In contrast, difficulties in swallowing, paralysis, reduced mobility, impaired speech, and constipation were more often reported to affect the sense of well-being moderately or severely in children with brain tumors compared with children with leukemia/lymphoma. The highest relative risks for children with brain tumors were reported for paralysis (RR: 5.2; 95% CI: 3.1–8.5), impaired speech (RR: 3.0; 2.1–4.3), and constipation (RR: 1.8; 1.3–2.5). Parents of children with sarcoma/neuroblastoma reported that their children were more affected by paralysis (RR: 2.0; 1.0–3.7) and constipation (RR: 1.8; 1.2–2.6) than parents with children with leukemia/lymphoma (Table 2).

The Age of the Child
Significant differences were found in the reported level of suffering from the various symptoms in relation to the age of their child at death.
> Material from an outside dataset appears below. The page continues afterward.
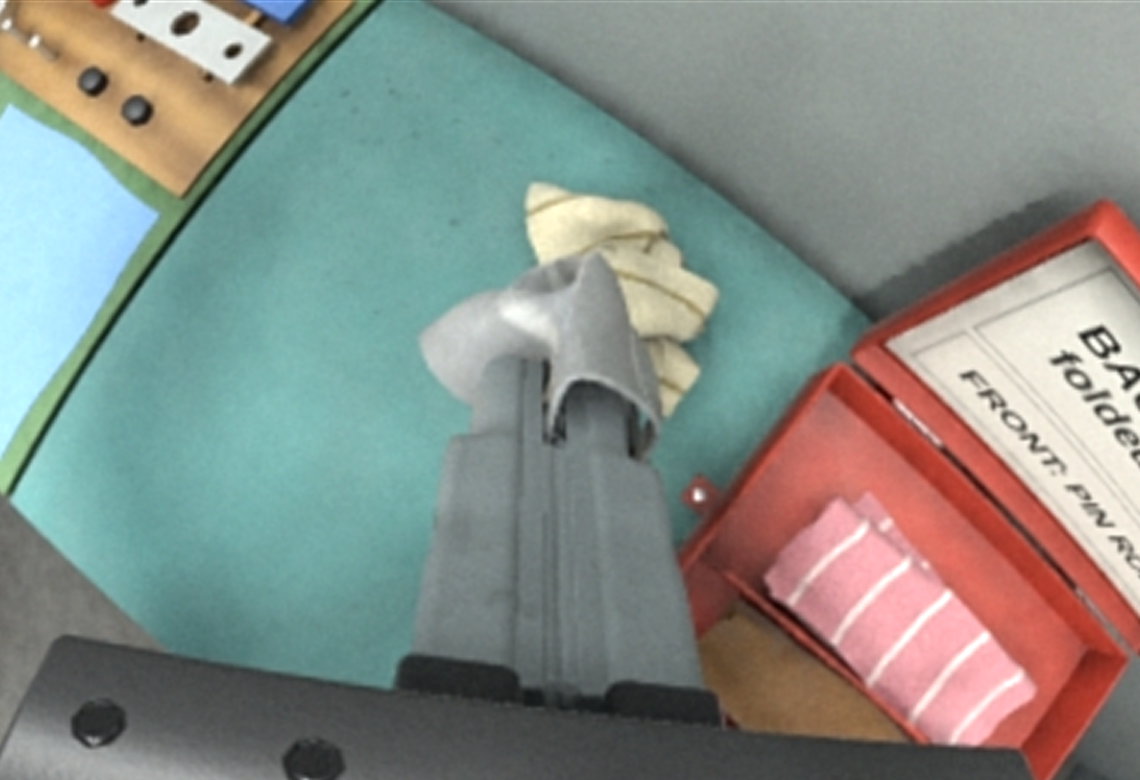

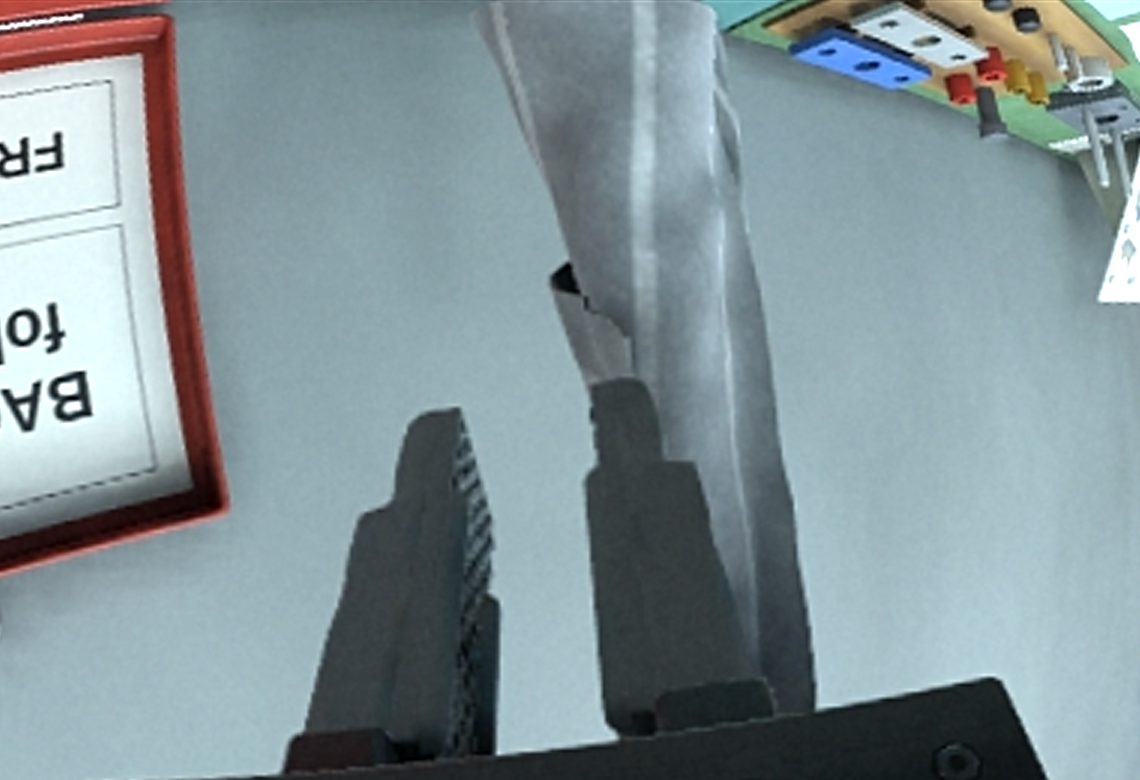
Children over 9 years were reported to be more troubled by anxiety than the younger children, with a risk ratio of 1.8 (1.2–2.6) for children 9–15 years and 2.0 (1.3–2.9) for children over 16 years at death (Table 3). Compared with parents of children dying before the age of 4, the parents that lost a child at the age of 9–15 expressed that their child's sense of well-being was affected moderately or severely by difficulties in swallowing, anxiety, depression, reduced mobility, impaired speech, disturbed sleep due to anxiety, troublesome swellings/edema, and urinary problems significantly more often (Fig 3; Table 3).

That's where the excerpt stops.